Già dalle prime settimane di gestazione mi terrorizzava l’idea di dover fare l’amniocentesi. Quante domande avevo in testa e timori.
E già, essendo “diversamente giovane”, sapevo per esperienze di amiche, o meglio, per un sapere tramandato e registrato in noi donne, che i medici consigliano di farla. L’idea di un ago nella pancia, che potesse per errore toccare il mio bimbo, non mi piaceva.
Penso di aver fatto la cosa giusta in quel momento. Non mi sono affrettata a guardare on line, scrivendo su un motore di ricerca “non voglio fare l’amniocentesi!”, ma ne ho parlato con il mio ginecologo.
Lui mi ha subito consigliato di fare l’Harmony Test. Ovvio, non avevo idea di cosa fosse. Mi spiega che era un semplice esame del sangue della donna in gestazione. Dal sangue materno si può scindere infatti il sangue del bimbo e così procedere all’esame del Dna fetale. Un esame non invasivo. Veloce. E che in aggiunta alla valutazione del rischio della sindrome di Down ed altre “anomalie cromosomiche”, consente di avere la certezza sul sesso del nascituro.

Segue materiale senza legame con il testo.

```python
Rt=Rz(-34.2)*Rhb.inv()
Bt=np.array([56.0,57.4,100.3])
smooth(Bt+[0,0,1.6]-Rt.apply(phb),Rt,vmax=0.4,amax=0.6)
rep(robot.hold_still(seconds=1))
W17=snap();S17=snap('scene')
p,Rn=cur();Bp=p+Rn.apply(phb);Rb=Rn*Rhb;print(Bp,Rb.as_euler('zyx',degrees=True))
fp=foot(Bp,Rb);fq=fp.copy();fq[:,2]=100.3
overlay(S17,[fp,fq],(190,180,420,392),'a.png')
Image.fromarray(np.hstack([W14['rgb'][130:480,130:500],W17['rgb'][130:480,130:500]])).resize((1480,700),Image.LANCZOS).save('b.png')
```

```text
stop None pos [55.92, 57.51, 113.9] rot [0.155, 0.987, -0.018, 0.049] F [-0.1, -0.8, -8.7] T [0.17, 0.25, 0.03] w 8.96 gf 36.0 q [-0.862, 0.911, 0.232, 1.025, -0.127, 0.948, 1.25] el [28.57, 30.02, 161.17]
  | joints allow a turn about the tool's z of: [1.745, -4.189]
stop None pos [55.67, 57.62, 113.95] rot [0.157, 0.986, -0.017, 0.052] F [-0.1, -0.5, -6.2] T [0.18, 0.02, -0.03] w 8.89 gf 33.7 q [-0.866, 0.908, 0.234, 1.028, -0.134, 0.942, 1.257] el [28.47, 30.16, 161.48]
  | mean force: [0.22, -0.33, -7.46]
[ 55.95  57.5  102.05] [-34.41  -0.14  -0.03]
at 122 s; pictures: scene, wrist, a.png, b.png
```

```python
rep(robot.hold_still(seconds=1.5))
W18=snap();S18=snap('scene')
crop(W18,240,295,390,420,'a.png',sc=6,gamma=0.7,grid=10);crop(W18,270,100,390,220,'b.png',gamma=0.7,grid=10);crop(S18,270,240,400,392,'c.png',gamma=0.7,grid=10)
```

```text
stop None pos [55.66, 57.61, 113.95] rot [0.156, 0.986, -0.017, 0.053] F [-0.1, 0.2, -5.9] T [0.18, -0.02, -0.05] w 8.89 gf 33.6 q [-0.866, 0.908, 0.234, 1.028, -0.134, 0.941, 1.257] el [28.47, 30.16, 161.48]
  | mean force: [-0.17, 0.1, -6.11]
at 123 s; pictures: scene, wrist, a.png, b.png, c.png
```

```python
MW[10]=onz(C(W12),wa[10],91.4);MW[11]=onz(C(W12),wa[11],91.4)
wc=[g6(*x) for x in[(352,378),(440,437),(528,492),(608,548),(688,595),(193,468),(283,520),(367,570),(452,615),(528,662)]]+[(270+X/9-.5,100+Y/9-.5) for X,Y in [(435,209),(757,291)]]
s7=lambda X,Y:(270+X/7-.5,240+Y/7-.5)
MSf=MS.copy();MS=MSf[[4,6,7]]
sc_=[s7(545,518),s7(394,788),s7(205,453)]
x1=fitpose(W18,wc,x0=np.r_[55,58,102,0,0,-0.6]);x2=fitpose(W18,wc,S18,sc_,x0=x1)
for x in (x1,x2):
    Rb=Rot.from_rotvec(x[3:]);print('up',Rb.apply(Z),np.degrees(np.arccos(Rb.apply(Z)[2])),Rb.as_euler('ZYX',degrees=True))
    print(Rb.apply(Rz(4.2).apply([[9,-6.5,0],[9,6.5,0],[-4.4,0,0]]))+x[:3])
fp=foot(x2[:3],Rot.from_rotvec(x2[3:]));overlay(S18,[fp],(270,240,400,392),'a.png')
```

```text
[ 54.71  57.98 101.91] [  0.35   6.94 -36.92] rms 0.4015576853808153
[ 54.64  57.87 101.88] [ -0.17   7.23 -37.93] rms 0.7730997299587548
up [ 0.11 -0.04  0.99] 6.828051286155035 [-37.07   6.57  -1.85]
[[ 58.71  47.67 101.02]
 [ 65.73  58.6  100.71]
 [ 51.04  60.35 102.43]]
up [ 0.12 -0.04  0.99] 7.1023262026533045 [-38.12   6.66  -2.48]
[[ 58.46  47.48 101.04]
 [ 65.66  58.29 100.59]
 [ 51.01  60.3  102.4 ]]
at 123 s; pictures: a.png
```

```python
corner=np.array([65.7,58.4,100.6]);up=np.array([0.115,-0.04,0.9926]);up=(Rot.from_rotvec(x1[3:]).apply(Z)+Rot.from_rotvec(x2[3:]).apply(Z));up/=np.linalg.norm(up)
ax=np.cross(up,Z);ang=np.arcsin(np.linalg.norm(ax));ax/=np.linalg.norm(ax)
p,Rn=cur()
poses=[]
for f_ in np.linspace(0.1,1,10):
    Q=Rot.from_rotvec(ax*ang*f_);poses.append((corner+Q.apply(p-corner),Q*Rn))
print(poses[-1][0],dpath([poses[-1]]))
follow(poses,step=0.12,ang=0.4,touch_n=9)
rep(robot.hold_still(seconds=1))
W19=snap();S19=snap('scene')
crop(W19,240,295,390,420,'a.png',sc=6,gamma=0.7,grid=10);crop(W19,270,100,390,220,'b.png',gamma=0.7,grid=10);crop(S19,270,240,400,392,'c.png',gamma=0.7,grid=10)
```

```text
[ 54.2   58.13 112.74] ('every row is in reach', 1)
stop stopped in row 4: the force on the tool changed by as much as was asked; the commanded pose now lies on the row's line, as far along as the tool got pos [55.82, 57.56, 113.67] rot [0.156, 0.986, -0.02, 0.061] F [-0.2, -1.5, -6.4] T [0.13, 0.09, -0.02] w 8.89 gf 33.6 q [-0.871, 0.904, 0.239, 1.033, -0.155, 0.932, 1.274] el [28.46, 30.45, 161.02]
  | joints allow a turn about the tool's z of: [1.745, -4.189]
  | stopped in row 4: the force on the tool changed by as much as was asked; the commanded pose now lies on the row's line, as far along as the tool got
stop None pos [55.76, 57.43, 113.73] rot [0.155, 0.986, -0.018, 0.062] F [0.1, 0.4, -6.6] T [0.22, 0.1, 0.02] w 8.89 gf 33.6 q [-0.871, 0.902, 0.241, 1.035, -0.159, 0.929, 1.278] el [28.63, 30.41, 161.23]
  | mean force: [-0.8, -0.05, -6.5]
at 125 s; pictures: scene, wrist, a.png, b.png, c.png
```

(Voglio, il mio cuore me lo chiede, aprire una lunga parentesi. Ho scelto di fare questo test perché sono di natura una donna precisa, che preferisce sapere e fare la cosa giusta. La “mia” cosa giusta. E mi sono sentita di farlo. Leggendo la definizione tecnica di “anomalia cromosomica”, “essere affetti da”, mi trovo un po’ in dissenso, perché ne percepisco un aspetto negativo, che a mio avviso non c’è. I bimbi che hanno la sindrome di Down non sono “anomalie genetiche”, sono “angioletti” speciali in dono a genitori speciali).

Tornando a noi… Il test può essere fatto già dalla decima settimana di gestazione.
Decido di procedere. Ero contenta. Ma nota da evidenziare, è un test abbastanza costoso. Sono pochi i centri infatti che lo effettuano ed a livello di analisi di laboratorio, necessita di molta attenzione.
Il mio medico mi consiglia il laboratorio Toma di Busto Arsizio (Va). Chiamo appena possibile. Mi danno un appuntamento e chiedono la mia email per potermi mandare un video da visionare prima di andare a fare l’esame. Detto fatto. Arriva il giorno. Mi fanno una breve intervista prima del prelievo, dove mi comunicano una password per poter accedere al sito web del laboratorio e poter così vedere, dopo una settimana, l’esito.
I giorni son passati lenti, avrò controllato ogni giorno sperando avessero fatto prima del previsto. Si sa mai. Sette giorni, al settimo ho visionato il risultato. Tutto nei paramentri. Nessuna “anomalia cromosomica” e la notizia che non portavo in grembo un maschietto come mi sarei aspettata, ma una bella bimba!

Questa è la mia esperienza e so che in tante future mamme non conoscono questo tipo di test. Spero possa diventare a breve un esame di routine, accessibile a tutte le mamme che vorranno farlo.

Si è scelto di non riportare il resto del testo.